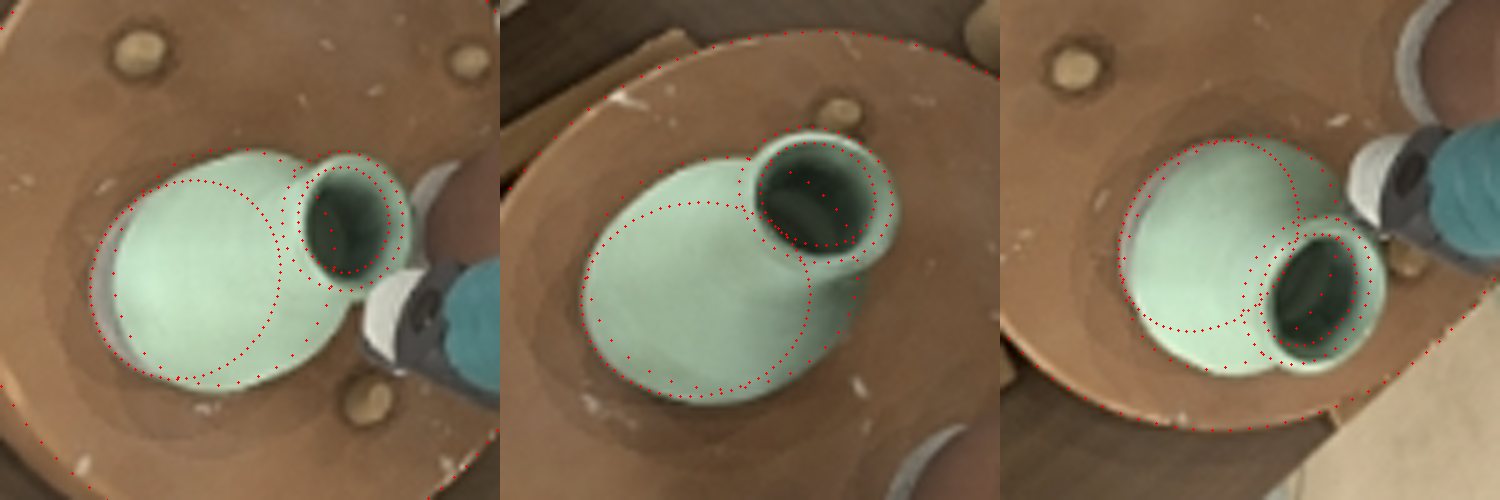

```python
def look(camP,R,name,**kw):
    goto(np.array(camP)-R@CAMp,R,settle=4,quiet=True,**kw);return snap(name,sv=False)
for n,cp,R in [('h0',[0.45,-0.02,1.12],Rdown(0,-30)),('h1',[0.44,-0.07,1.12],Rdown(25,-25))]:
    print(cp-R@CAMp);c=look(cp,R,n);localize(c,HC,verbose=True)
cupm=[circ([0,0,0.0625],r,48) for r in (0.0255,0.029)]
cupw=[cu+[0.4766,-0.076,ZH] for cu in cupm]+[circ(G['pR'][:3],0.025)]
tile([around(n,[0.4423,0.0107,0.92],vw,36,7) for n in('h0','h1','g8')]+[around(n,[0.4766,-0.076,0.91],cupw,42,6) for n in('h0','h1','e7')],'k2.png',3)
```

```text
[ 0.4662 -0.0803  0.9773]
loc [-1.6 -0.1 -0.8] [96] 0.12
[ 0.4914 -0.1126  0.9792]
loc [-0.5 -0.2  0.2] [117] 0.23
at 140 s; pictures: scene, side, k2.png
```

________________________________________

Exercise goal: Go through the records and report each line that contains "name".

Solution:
def look(camP,R,name,**kw):
    goto(np.array(camP)-R@CAMp,R,settle=4,quiet=True,**kw);return snap(name,sv=False)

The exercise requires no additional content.